Shedding light on chiral substrates

Shedding light on chiral substrates. Most biological molecules naturally occur as either left-handed (S) or right-handed (R) nonidentical mirror images known as chiral enantiomers. Many drugs come in chiral pairs; therefore, pharmaceutical companies are keen to produce chirally pure medicines that bind to their intended target without subjecting the body to the other, unwanted, and in some cases harmful, enantiomer. One novel technique for separating drug mixtures is to pass them over a chiral substrate, typically a metal oxide, that selectively adsorbs specific enantiomers. But in order for researchers to understand the adsorption dynamics, they must first elucidate the substrate’s chiral orientation.

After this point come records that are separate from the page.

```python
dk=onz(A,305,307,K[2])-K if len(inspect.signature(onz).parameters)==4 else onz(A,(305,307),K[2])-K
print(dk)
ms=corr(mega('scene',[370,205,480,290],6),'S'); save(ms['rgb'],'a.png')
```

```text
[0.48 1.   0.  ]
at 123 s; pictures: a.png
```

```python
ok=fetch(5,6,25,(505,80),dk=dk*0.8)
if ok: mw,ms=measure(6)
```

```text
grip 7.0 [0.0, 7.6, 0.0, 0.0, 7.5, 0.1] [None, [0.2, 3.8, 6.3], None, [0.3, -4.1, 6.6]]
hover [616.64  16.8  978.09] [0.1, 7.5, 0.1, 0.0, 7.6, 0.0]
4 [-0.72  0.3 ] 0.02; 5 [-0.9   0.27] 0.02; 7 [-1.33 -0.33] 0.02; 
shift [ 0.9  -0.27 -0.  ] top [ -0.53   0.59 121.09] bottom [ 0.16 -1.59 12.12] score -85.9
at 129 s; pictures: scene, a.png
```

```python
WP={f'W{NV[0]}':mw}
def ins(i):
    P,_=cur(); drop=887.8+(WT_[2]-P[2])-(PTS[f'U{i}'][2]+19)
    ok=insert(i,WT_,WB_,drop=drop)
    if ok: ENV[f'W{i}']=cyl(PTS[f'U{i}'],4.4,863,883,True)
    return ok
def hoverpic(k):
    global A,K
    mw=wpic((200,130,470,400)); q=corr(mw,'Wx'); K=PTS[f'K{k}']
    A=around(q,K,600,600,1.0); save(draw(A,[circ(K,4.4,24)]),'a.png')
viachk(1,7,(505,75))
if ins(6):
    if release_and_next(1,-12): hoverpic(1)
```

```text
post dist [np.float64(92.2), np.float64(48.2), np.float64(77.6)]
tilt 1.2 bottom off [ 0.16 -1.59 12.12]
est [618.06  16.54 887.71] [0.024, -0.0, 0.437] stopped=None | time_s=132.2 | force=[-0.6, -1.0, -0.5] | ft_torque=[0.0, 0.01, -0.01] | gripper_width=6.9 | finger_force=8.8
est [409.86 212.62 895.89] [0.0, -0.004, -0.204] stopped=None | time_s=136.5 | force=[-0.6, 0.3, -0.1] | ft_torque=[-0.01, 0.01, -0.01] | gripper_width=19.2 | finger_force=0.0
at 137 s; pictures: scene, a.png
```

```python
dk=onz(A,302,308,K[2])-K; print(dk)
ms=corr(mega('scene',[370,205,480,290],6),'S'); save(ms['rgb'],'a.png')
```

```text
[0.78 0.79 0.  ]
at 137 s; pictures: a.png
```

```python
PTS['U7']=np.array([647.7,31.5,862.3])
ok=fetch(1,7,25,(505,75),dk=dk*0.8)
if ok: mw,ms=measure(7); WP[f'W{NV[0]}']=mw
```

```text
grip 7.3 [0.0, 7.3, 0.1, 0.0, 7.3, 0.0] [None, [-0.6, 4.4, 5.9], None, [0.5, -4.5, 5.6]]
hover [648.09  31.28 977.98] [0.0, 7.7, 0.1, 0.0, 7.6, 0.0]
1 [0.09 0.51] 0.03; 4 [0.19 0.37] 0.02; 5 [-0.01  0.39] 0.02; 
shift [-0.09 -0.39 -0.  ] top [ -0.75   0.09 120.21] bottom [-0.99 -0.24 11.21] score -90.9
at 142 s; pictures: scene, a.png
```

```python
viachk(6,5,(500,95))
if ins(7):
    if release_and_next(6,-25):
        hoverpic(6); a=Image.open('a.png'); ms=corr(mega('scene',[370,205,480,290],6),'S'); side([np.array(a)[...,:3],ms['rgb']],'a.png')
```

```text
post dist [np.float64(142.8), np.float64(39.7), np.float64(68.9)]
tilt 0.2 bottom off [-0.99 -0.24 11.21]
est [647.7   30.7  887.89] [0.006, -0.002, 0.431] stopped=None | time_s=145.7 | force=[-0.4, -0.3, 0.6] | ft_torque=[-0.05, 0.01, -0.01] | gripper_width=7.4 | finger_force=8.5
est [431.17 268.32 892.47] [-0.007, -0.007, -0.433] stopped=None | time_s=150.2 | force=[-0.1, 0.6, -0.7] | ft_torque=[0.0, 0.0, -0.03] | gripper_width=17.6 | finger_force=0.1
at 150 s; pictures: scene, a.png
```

Low-energy electron diffraction techniques can be used, but they cannot easily distinguish orientation if the unit cell of the surface is itself achiral. Now, researchers at the Australian Synchrotron, La Trobe University, and the University of Newcastle have shown that chiral orientation can be identified by photoemission techniques. The researchers used 600-eV x rays to excite photoelectrons from a chiral copper substrate, whose S and R orientations are modeled in the images. After measuring the photoemission from multiple angles, they were able to identify the chiral orientation by overlaying the emission distribution, which reflects the substrate’s bulk symmetry, onto geometric lattice projections of the two possible chiral structures. The researchers also showed that chiral orientation can be determined by measuring the photoemission from the Fermi level of substrates that were excited at 200 eV. (A. Tadich et al., Phys. Rev. Lett., in press.)